Bottom Line: Known causes of CRPC include gene amplification and overexpression as well as point mutations of AR.In contrast to other antiandrogens, ODM-201 shows negligible brain penetrance and does not increase serum testosterone levels in mice.In conclusion, ODM-201 is a potent AR inhibitor that overcomes resistance to AR-targeted therapies by antagonizing both overexpressed and mutated ARs.
Affiliation: Orion Corporation, Orion Pharma, Finland.
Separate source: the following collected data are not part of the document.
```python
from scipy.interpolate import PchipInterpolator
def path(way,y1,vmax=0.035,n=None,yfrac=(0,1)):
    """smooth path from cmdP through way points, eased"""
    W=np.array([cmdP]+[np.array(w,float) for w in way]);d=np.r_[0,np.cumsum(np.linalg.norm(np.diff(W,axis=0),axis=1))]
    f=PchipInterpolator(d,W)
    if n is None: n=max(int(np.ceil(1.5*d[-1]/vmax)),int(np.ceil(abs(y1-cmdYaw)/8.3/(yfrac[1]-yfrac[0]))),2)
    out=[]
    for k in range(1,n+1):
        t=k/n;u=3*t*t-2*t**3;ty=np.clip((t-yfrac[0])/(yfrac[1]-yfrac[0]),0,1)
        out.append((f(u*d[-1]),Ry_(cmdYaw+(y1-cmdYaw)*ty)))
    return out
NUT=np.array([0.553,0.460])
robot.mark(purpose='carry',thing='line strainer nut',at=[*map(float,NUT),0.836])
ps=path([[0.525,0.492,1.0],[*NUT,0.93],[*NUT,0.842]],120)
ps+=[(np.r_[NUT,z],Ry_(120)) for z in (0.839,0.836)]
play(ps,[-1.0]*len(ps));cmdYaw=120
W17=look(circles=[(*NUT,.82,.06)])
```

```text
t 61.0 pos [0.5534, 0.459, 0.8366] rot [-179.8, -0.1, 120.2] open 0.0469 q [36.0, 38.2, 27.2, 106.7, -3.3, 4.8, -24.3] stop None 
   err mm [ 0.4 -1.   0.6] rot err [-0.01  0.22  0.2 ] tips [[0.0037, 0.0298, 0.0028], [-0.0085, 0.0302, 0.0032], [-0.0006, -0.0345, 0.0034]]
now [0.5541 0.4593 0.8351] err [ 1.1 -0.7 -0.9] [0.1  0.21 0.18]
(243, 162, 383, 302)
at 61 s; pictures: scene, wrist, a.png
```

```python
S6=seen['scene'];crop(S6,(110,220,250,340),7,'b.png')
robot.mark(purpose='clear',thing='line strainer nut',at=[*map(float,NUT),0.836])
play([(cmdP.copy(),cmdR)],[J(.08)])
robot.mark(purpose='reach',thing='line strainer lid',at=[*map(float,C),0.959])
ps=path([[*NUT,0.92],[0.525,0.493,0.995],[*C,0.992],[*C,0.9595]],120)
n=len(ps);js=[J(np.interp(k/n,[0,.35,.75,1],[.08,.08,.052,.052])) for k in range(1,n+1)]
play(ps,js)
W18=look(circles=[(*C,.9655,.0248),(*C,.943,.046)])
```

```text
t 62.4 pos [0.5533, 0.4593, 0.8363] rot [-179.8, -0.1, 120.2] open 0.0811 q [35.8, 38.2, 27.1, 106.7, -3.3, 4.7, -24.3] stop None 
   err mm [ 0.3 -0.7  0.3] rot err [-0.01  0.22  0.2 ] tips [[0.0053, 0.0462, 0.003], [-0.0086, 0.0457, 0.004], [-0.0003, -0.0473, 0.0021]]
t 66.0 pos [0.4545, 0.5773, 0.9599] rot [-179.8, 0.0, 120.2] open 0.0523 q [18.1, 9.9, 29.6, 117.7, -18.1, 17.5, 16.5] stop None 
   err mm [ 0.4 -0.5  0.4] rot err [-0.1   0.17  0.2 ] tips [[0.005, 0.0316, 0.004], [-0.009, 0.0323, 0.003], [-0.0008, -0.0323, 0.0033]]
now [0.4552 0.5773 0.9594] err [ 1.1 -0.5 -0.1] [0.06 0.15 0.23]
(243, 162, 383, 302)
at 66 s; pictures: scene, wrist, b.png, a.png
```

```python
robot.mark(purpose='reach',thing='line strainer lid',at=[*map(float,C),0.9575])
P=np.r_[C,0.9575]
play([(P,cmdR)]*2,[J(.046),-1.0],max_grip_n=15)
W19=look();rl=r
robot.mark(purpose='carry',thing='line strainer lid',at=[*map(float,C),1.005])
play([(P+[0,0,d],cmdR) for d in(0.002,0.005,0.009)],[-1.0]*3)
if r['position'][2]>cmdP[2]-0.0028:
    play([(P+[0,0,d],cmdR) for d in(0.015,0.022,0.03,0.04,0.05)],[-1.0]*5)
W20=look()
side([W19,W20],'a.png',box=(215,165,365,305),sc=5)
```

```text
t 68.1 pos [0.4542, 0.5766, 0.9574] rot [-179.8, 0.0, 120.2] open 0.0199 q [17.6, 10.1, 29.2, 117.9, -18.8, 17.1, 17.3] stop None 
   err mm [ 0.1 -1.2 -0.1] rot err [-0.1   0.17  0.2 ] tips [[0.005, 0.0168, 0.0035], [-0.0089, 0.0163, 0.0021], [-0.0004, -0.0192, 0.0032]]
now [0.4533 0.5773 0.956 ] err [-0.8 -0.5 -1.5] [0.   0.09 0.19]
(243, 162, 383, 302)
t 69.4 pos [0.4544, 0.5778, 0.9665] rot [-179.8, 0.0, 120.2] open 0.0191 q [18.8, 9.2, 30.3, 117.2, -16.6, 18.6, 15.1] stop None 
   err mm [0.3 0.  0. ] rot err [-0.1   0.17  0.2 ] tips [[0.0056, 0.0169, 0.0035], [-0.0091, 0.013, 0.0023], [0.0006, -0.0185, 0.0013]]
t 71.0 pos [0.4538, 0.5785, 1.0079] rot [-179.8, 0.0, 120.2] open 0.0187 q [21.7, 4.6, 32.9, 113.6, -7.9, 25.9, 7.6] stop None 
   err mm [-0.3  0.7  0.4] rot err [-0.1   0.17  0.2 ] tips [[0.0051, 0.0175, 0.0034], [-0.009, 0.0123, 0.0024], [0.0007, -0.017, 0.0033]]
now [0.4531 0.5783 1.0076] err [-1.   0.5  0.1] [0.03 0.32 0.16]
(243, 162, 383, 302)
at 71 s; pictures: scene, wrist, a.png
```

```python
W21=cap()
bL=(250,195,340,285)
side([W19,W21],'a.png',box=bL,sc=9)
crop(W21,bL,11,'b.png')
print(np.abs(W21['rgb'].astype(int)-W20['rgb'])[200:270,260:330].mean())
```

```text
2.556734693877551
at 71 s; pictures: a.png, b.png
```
Activation of androgen receptor (AR) is crucial for prostate cancer growth. Remarkably, also castration-resistant prostate cancer (CRPC) is dependent on functional AR, and several mechanisms have been proposed to explain the addiction. Known causes of CRPC include gene amplification and overexpression as well as point mutations of AR. We report here the pharmacological profile of ODM-201, a novel AR inhibitor that showed significant antitumor activity and a favorable safety profile in phase 1/2 studies in men with CRPC. ODM-201 is a full and high-affinity AR antagonist that, similar to second-generation antiandrogens enzalutamide and ARN-509, inhibits testosterone-induced nuclear translocation of AR. Importantly, ODM-201 also blocks the activity of the tested mutant ARs arising in response to antiandrogen therapies, including the F876L mutation that confers resistance to enzalutamide and ARN-509. In addition, ODM-201 reduces the growth of AR-overexpressing VCaP prostate cancer cells both in vitro and in a castration-resistant VCaP xenograft model. In contrast to other antiandrogens, ODM-201 shows negligible brain penetrance and does not increase serum testosterone levels in mice. In conclusion, ODM-201 is a potent AR inhibitor that overcomes resistance to AR-targeted therapies by antagonizing both overexpressed and mutated ARs. ODM-201 is currently in a phase 3 trial in CRPC.
No MeSH data available.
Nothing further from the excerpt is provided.